FIG. 4 is an overall configuration diagram showing a configuration of an embodiment when the present invention is used for color projection.

FIG. 5 is an overall configuration diagram showing a configuration of another embodiment when the present invention is used for color projection.

FIG. 6 is an operation explanatory diagram of a light beam incident on a liquid crystal panel.

FIG. 7 is a configuration diagram of a conventional liquid crystal projector.

[Explanation of symbols]

 21 ... Liquid crystal projector 22 ... Illumination light source 24 ... Polarization beam splitter 25 ... Reflection mirror 26 ... Liquid crystal panel 28 ... Polarization beam splitter 29 ... Projection lens 30 ... Projection screen 35 ... Reflection mirror 36 ... Liquid crystal panel

Claims (5)

[Claims] 1. A polarized light separating means for separating emitted light from an illumination light source into a plurality of linearly polarized light, respective liquid crystal panels for image-modulating the plurality of linearly polarized light separated by the polarized light separating means, and liquid crystals thereof. A liquid crystal display device, comprising: a display unit configured to display the plurality of linearly polarized lights that are image-modulated and emitted from a panel. 2. The display means combines a plurality of the linearly polarized lights, which are image-modulated and emitted from the respective liquid crystal panels and is separated, and a light emitted from the combiner on a projection screen. The liquid crystal display device according to claim 1, further comprising: projection means for projecting. 3. The display means projects the linearly polarized light, which is image-modulated and emitted from each of the liquid crystal panels and is separated into a plurality, on a same projection screen by a projection lens corresponding to each of the emitted lights. The liquid crystal display device according to claim 1, further comprising: 4. A polarized light separating means for separating the light emitted from the illumination light source into a plurality of linearly polarized light, and a color separating means for respectively separating the plurality of linearly polarized light separated by the polarized light separating means into three primary colors, Each of the liquid crystal panels that image-modulates the plurality of linearly polarized three-color light split by the separating means, and display means that synthesizes and displays the plurality of linearly polarized light that is image-modulated and emitted from these liquid crystal panels.

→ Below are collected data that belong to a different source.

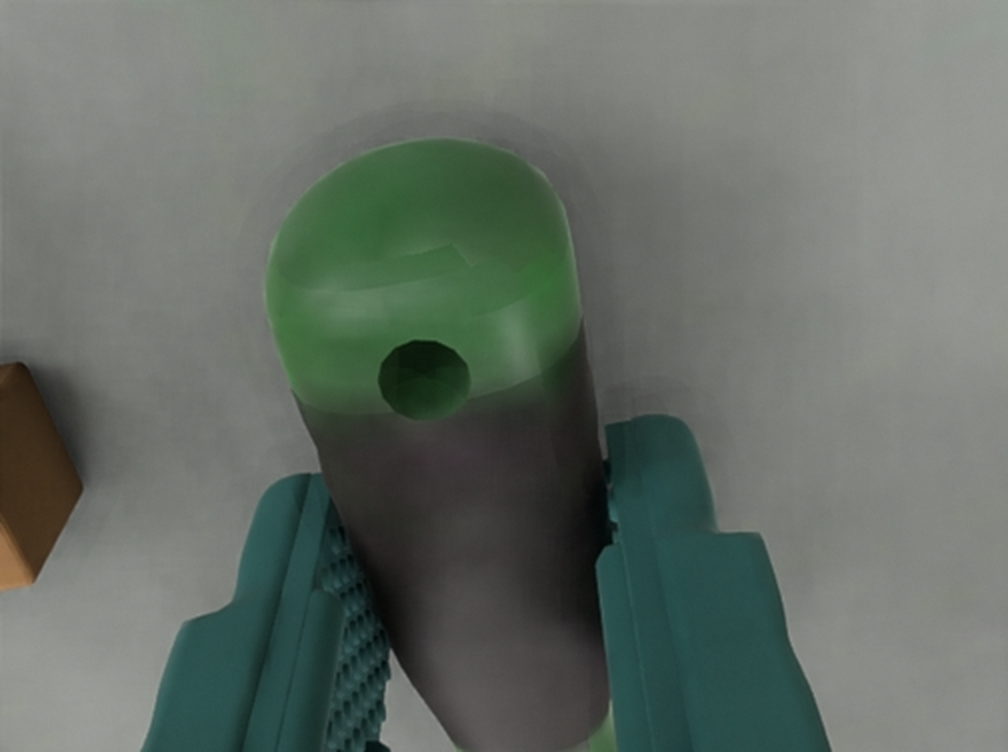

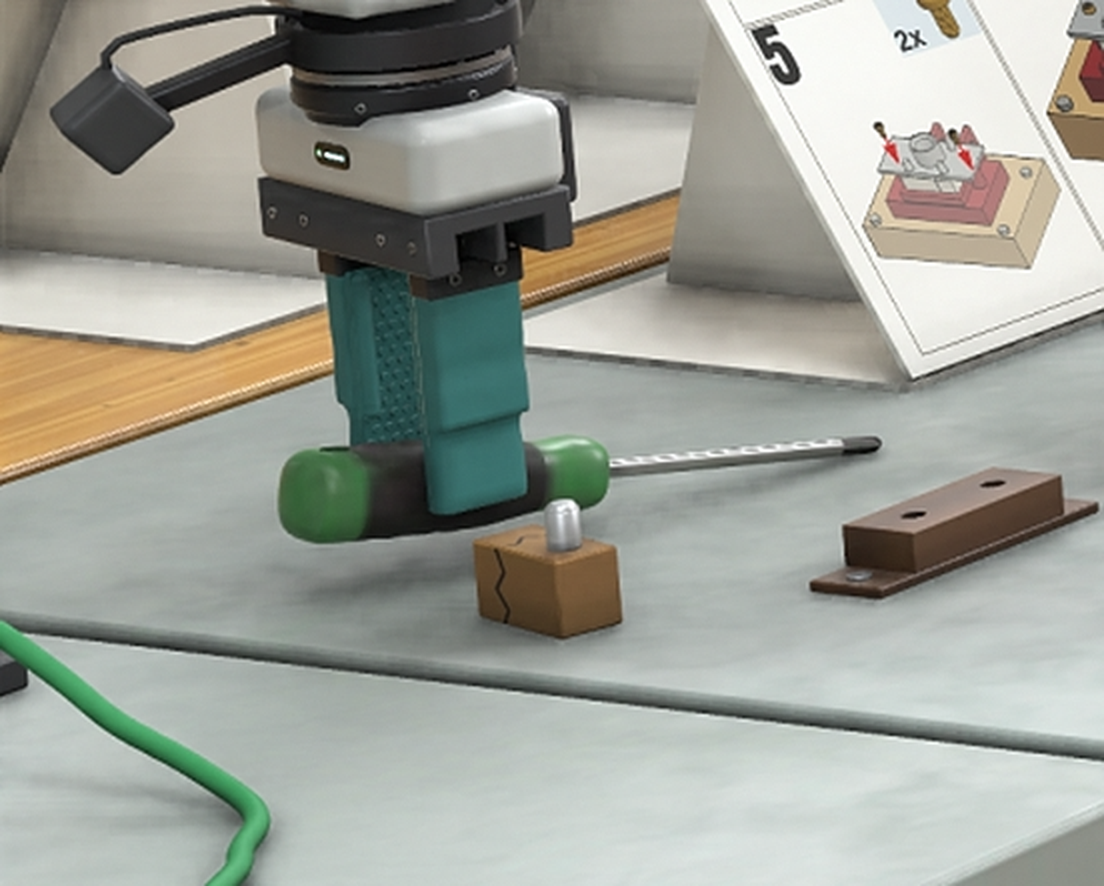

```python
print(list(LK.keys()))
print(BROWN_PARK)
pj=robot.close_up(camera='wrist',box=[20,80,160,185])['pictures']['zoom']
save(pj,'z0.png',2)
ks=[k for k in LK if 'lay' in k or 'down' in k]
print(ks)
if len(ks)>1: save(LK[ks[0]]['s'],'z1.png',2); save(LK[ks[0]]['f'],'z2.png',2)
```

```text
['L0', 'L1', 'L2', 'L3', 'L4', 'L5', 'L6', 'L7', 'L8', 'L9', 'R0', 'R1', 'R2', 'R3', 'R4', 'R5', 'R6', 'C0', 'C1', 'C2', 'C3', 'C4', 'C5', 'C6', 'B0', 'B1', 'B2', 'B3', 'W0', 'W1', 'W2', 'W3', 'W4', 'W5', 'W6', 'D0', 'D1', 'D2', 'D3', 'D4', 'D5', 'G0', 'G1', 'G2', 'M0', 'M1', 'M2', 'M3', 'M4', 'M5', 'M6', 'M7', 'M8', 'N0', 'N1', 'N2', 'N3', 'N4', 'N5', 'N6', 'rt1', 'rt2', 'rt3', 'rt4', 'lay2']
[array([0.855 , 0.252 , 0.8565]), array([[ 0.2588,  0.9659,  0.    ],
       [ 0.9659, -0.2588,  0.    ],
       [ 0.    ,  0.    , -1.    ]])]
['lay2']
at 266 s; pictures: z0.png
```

The liquid crystal display device according to claim 1, wherein: 5. The display means combines a color combining means for combining the three color lights which are image-modulated by the liquid crystal panel and emitted, and the linearly polarized light combined by the color combining means and separated into a plurality of colors. 5. The liquid crystal display device according to claim 4, further comprising: a projection unit that projects and synthesizes on the same projection screen with a projection lens corresponding to the emitted light.